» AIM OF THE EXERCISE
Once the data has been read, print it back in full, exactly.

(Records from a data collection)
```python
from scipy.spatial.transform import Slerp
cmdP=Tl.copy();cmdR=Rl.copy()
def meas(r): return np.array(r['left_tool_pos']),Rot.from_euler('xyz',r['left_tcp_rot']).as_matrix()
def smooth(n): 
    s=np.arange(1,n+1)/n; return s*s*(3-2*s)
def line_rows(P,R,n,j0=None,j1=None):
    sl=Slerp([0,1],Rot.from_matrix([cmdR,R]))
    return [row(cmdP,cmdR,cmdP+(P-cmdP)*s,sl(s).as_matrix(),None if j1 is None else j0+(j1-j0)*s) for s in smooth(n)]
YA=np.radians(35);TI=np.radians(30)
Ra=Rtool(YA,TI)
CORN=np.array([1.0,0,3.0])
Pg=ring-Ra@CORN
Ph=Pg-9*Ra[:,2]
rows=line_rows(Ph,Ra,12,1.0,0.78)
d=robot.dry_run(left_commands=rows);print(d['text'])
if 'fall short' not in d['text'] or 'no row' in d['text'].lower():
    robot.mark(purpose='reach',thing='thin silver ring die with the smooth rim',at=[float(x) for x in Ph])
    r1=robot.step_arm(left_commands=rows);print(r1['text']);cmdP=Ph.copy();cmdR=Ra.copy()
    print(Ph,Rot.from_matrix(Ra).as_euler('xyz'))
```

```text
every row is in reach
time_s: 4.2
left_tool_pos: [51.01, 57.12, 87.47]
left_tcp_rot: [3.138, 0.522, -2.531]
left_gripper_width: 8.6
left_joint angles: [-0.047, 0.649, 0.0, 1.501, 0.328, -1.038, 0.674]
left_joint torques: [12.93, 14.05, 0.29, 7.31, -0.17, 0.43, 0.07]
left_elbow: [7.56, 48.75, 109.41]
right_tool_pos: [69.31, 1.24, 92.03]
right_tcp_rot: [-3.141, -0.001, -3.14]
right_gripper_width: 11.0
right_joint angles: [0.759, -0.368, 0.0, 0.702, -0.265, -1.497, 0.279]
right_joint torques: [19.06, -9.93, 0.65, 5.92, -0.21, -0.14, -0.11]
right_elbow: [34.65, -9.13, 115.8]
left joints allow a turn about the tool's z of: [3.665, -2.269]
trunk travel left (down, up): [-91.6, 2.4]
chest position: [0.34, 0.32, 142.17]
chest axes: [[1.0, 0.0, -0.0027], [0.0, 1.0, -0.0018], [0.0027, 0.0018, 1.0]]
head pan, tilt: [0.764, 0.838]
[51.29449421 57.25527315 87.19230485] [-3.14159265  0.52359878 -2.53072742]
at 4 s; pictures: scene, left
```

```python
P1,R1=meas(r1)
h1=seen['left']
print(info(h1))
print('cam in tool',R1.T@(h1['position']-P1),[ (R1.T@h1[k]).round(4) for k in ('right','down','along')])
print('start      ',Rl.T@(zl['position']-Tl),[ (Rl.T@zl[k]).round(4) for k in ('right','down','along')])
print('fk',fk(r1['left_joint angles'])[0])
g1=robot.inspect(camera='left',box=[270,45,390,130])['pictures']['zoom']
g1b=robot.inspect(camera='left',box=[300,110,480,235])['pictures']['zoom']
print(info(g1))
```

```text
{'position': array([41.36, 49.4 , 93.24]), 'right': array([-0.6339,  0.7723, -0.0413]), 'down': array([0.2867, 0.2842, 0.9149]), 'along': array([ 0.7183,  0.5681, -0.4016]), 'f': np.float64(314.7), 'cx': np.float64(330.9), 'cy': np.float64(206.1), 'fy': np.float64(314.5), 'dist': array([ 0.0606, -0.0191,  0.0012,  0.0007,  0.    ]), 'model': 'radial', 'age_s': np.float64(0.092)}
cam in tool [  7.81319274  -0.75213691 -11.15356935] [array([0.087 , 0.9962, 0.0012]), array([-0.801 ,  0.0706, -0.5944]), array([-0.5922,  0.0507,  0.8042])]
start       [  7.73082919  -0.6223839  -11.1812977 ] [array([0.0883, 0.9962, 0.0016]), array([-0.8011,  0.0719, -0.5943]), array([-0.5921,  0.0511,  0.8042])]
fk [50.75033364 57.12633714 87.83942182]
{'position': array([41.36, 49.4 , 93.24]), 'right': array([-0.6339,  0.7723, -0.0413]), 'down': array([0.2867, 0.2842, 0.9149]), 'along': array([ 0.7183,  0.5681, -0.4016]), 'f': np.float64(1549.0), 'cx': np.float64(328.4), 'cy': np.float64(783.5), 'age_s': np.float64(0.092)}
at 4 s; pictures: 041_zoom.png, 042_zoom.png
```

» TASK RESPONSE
```python
from scipy.spatial.transform import Slerp
cmdP=Tl.copy();cmdR=Rl.copy()
def meas(r): return np.array(r['left_tool_pos']),Rot.from_euler('xyz',r['left_tcp_rot']).as_matrix()
def smooth(n): 
    s=np.arange(1,n+1)/n; return s*s*(3-2*s)
def line_rows(P,R,n,j0=None,j1=None):
    sl=Slerp([0,1],Rot.from_matrix([cmdR,R]))
    return [row(cmdP,cmdR,cmdP+(P-cmdP)*s,sl(s).as_matrix(),None if j1 is None else j0+(j1-j0)*s) for s in smooth(n)]
YA=np.radians(35);TI=np.radians(30)
Ra=Rtool(YA,TI)
CORN=np.array([1.0,0,3.0])
Pg=ring-Ra@CORN
Ph=Pg-9*Ra[:,2]
rows=line_rows(Ph,Ra,12,1.0,0.78)
d=robot.dry_run(left_commands=rows);print(d['text'])
if 'fall short' not in d['text'] or 'no row' in d['text'].lower():
    robot.mark(purpose='reach',thing='thin silver ring die with the smooth rim',at=[float(x) for x in Ph])
    r1=robot.step_arm(left_commands=rows);print(r1['text']);cmdP=Ph.copy();cmdR=Ra.copy()
    print(Ph,Rot.from_matrix(Ra).as_euler('xyz'))
```

```text
every row is in reach
time_s: 4.2
left_tool_pos: [51.01, 57.12, 87.47]
left_tcp_rot: [3.138, 0.522, -2.531]
left_gripper_width: 8.6
left_joint angles: [-0.047, 0.649, 0.0, 1.501, 0.328, -1.038, 0.674]
left_joint torques: [12.93, 14.05, 0.29, 7.31, -0.17, 0.43, 0.07]
left_elbow: [7.56, 48.75, 109.41]
right_tool_pos: [69.31, 1.24, 92.03]
right_tcp_rot: [-3.141, -0.001, -3.14]
right_gripper_width: 11.0
right_joint angles: [0.759, -0.368, 0.0, 0.702, -0.265, -1.497, 0.279]
right_joint torques: [19.06, -9.93, 0.65, 5.92, -0.21, -0.14, -0.11]
right_elbow: [34.65, -9.13, 115.8]
left joints allow a turn about the tool's z of: [3.665, -2.269]
trunk travel left (down, up): [-91.6, 2.4]
chest position: [0.34, 0.32, 142.17]
chest axes: [[1.0, 0.0, -0.0027], [0.0, 1.0, -0.0018], [0.0027, 0.0018, 1.0]]
head pan, tilt: [0.764, 0.838]
[51.29449421 57.25527315 87.19230485] [-3.14159265  0.52359878 -2.53072742]
at 4 s; pictures: scene, left
```

```python
P1,R1=meas(r1)
h1=seen['left']
print(info(h1))
print('cam in tool',R1.T@(h1['position']-P1),[ (R1.T@h1[k]).round(4) for k in ('right','down','along')])
print('start      ',Rl.T@(zl['position']-Tl),[ (Rl.T@zl[k]).round(4) for k in ('right','down','along')])
print('fk',fk(r1['left_joint angles'])[0])
g1=robot.inspect(camera='left',box=[270,45,390,130])['pictures']['zoom']
g1b=robot.inspect(camera='left',box=[300,110,480,235])['pictures']['zoom']
print(info(g1))
```

```text
{'position': array([41.36, 49.4 , 93.24]), 'right': array([-0.6339,  0.7723, -0.0413]), 'down': array([0.2867, 0.2842, 0.9149]), 'along': array([ 0.7183,  0.5681, -0.4016]), 'f': np.float64(314.7), 'cx': np.float64(330.9), 'cy': np.float64(206.1), 'fy': np.float64(314.5), 'dist': array([ 0.0606, -0.0191,  0.0012,  0.0007,  0.    ]), 'model': 'radial', 'age_s': np.float64(0.092)}
cam in tool [  7.81319274  -0.75213691 -11.15356935] [array([0.087 , 0.9962, 0.0012]), array([-0.801 ,  0.0706, -0.5944]), array([-0.5922,  0.0507,  0.8042])]
start       [  7.73082919  -0.6223839  -11.1812977 ] [array([0.0883, 0.9962, 0.0016]), array([-0.8011,  0.0719, -0.5943]), array([-0.5921,  0.0511,  0.8042])]
fk [50.75033364 57.12633714 87.83942182]
{'position': array([41.36, 49.4 , 93.24]), 'right': array([-0.6339,  0.7723, -0.0413]), 'down': array([0.2867, 0.2842, 0.9149]), 'along': array([ 0.7183,  0.5681, -0.4016]), 'f': np.float64(1549.0), 'cx': np.float64(328.4), 'cy': np.float64(783.5), 'age_s': np.float64(0.092)}
at 4 s; pictures: 041_zoom.png, 042_zoom.png
```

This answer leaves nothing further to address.